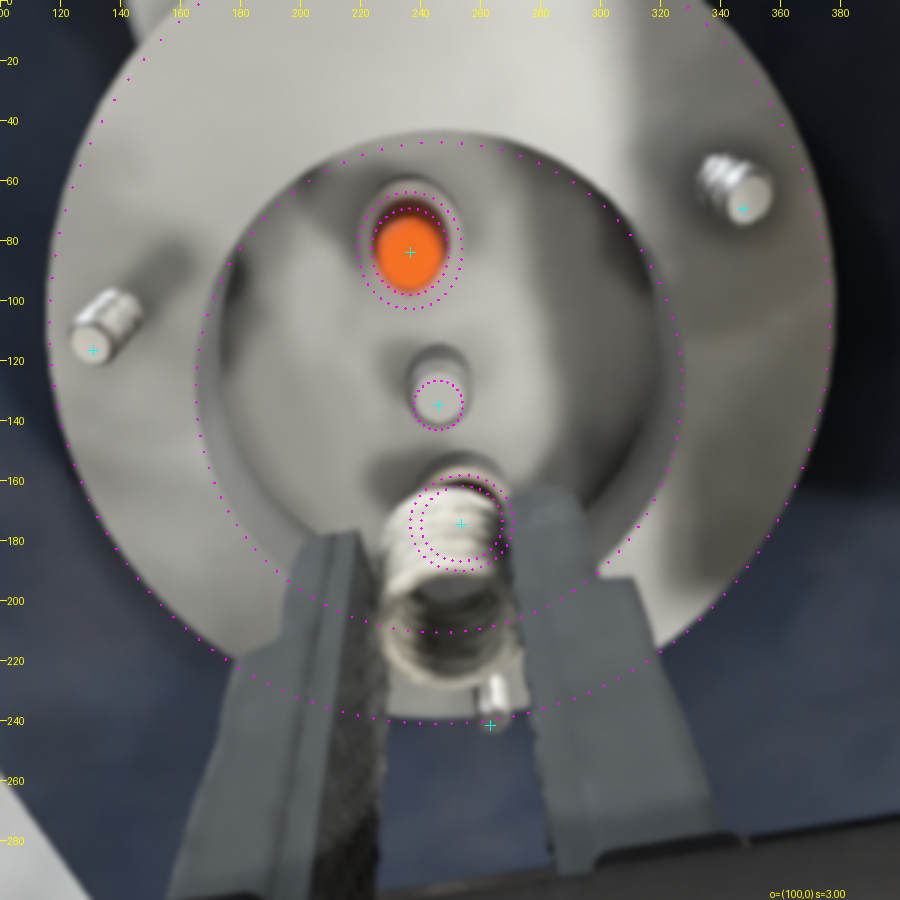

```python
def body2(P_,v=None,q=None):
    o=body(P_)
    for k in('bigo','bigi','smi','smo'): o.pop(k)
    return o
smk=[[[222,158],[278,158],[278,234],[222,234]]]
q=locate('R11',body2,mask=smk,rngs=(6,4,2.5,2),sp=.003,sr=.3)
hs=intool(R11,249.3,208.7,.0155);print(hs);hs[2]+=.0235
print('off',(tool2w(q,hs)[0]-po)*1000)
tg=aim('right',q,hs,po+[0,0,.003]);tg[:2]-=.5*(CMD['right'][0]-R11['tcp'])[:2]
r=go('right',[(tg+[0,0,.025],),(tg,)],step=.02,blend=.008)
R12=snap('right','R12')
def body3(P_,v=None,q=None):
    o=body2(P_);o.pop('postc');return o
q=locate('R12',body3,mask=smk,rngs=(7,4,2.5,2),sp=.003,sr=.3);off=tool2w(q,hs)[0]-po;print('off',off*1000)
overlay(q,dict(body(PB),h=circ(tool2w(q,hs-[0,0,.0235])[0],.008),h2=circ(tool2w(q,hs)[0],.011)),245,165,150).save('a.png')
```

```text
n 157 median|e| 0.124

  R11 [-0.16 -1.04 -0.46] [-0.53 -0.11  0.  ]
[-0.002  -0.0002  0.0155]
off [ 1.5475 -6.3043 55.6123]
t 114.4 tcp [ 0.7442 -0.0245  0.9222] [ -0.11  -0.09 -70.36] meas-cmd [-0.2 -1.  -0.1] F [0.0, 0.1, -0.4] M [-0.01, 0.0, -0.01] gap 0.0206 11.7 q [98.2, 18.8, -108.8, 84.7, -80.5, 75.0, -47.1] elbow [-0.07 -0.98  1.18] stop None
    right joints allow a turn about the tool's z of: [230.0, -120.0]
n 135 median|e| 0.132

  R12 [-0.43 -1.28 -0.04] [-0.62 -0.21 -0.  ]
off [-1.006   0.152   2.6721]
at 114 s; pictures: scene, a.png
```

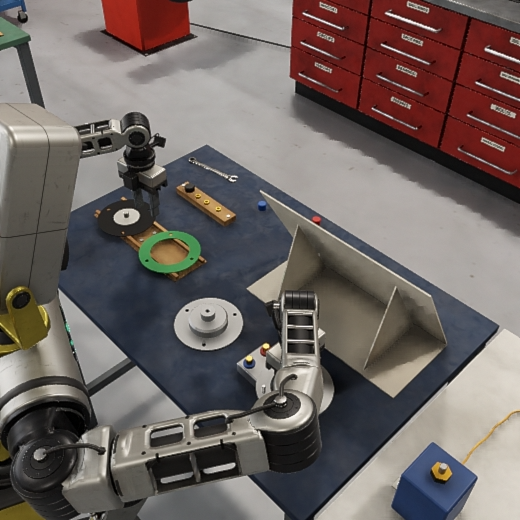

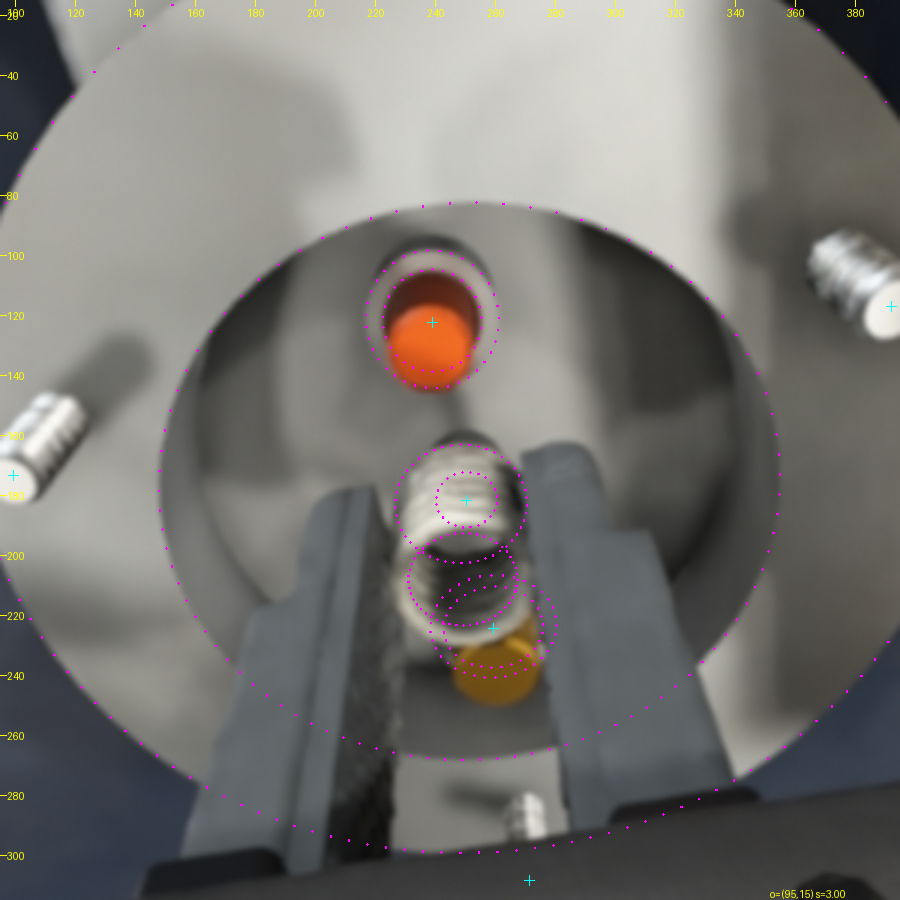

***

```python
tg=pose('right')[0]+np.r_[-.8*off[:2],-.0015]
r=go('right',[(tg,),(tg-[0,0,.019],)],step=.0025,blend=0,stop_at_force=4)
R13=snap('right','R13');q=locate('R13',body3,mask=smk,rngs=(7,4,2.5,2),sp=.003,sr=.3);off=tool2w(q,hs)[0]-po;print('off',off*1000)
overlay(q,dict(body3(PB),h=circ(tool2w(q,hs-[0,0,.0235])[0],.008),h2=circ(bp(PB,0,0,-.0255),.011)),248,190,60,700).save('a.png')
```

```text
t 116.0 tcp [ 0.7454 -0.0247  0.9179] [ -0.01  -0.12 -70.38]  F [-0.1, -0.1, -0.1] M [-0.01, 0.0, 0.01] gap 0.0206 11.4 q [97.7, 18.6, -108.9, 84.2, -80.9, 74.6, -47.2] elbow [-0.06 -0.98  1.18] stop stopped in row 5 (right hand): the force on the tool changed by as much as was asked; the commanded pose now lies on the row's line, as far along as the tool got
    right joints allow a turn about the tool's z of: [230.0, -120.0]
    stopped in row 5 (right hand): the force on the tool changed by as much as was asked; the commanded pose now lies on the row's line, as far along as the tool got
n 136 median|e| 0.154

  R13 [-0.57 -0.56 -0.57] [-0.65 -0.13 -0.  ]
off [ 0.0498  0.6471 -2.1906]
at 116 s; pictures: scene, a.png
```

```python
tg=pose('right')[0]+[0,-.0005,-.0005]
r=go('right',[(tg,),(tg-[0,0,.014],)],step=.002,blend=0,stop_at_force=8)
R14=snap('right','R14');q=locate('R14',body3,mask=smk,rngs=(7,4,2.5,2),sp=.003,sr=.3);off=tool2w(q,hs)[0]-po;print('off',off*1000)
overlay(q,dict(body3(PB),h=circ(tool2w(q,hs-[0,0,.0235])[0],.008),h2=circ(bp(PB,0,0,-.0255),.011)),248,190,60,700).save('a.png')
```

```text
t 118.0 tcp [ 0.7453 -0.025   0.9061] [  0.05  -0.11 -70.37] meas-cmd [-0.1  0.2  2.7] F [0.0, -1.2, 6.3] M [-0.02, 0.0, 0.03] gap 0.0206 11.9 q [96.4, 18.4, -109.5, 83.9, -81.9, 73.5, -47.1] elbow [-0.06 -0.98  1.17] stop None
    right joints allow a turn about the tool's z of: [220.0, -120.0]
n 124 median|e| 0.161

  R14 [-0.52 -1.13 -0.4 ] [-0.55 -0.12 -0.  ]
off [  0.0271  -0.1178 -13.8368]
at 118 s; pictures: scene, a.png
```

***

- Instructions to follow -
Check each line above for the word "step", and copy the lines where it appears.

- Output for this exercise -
r=go('right',[(tg+[0,0,.025],),(tg,)],step=.02,blend=.008)
r=go('right',[(tg,),(tg-[0,0,.019],)],step=.0025,blend=0,stop_at_force=4)
r=go('right',[(tg,),(tg-[0,0,.014],)],step=.002,blend=0,stop_at_force=8)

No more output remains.